Above you see a flyer for the Earth Day 1990 concert that Radio Free Charleston sponsored, along with the group Project Earth on the campus of West Virginia State College (before it grew up and became a University).  It was the twentieth year that Earth Day was celebrated, and we wanted to observe it with something memorable. The flyer you see is a rare example of yours truly being able to create nearly-legible lettering, back in the days before MG gave me a great excuse for my awful penmanship.

This was a high-water mark for the radio incarnation of RFC.   I had to pull off promoting and organizing a concert on short notice with absolutely no support from the station management.  By this point, the acting general manager was openly hostile towards RFC, and the program director was more interested in sacrificing the show so he could wrest the GM’s job away than he was in helping the station actually make money.

But we pulled off a huge event.  Seven bands took the stage at the Davis Fine Arts building. In between we had speakers and low-level bottom-feeding politicians, some of whom brought their own hecklers (whatever happened to those guys anyway?).  Campus security told me that, by their count, close to two thousand people drifted through the Davis building during the course of the eight-hour show.  I was interviewed by WCHS TV (by a very young Tim Irr, in fact, back in his cub reporter days).  Somehow we managed to provide free Gino’s Pizza and Pepsi products for the audience–who got in free.

I look back and wonder how we wrangled it.  It was an incredible day of music, good vibes, bad political theater and in retrospect, it was a bit of a last hurrah for that initial broadcast incarnation of RFC.  The show was cancelled two weeks later.  That wasn’t really a huge shock.  I was miserable working at the radio station by that point.  Management was so antagonistic towards RFC that they actually refused advertising for the show. The only way I was able to promote this concert on other disc jockey’s shifts was by mislabelling the promo carts.

Which I did, to excesss!

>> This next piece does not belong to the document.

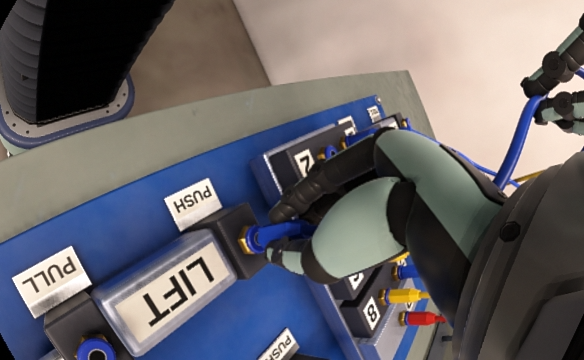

I apologize once again to the innocent bystanders in the traffic department.

Anyway, the concert was a triumph.  Many of the musicians involved are still active in the local scene, and have turned up on the video version of RFC and can still be heard on our internet radio version.

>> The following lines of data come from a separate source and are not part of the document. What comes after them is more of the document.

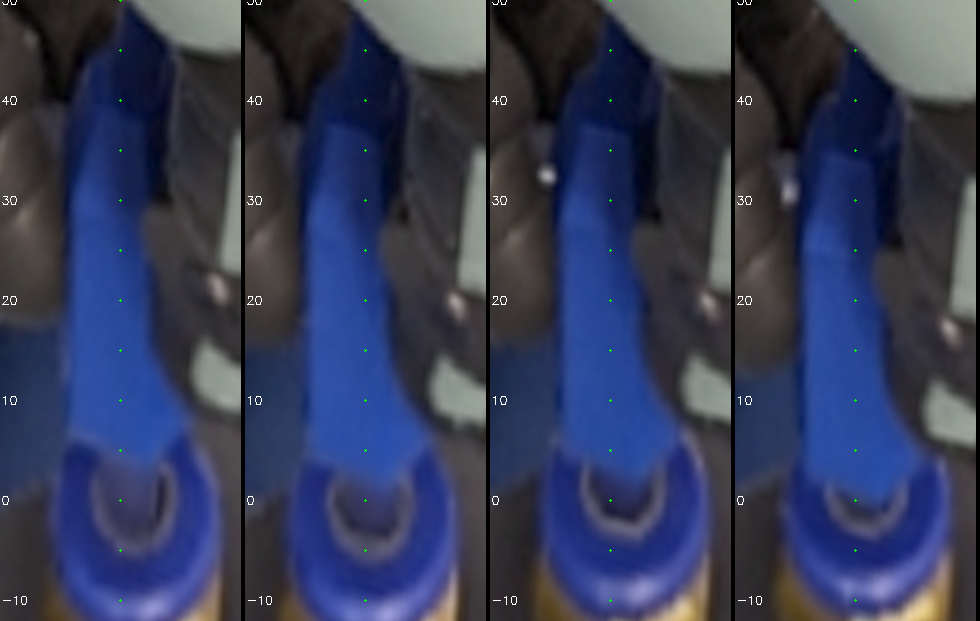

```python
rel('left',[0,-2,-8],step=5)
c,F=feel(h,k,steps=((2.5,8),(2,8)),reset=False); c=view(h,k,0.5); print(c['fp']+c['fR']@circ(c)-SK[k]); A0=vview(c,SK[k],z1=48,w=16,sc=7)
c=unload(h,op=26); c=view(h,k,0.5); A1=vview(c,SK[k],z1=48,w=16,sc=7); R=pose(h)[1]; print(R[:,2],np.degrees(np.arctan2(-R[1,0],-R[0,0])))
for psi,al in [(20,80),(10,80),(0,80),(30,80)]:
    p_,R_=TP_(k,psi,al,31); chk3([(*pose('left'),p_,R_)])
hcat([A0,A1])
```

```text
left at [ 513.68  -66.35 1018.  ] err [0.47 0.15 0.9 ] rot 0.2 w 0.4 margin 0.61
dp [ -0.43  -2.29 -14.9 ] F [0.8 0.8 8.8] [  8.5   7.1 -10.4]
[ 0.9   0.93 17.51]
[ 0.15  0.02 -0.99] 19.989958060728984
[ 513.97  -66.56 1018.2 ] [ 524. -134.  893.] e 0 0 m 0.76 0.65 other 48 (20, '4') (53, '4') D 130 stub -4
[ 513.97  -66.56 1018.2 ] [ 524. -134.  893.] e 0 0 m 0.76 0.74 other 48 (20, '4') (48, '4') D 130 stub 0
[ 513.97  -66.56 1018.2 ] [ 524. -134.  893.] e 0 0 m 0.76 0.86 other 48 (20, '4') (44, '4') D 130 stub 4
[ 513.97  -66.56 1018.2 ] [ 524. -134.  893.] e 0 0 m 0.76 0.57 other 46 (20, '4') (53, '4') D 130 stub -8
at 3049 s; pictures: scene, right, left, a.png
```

Clownhole reformed in 2023/24 and recorded many of their original songs that they performed that day. The Beckner brothers from Go Van Gogh are still making music with their bands: Stephen in Speedsuit and Mark in Nixon Black. Spencer Elliott, from Some Forgotten Color has become a reknown guitar master, with international releases (and a new one in the works).  Sean Richards from Strawfyssh performs in the area regularly and is the man behind the “Sober Curious” venue, Pumzi’s. Two of The Swivels have recently been collaborating, but I’m not at liberty to discuss that project.

Some of the musicians are no longer with us, too.  That’ll happen when you’re talking about an event that transpired thirty-six years ago. We recently lost Brian Young, and I am still compiling a video tribute to him. That one really hurts. Before that we lost Gary Price and Tommy Medvick from The Swivels and Johnny Rock from Go Van Gogh, and the loss of those close friends makes this a bittersweet memory, but still a fond one.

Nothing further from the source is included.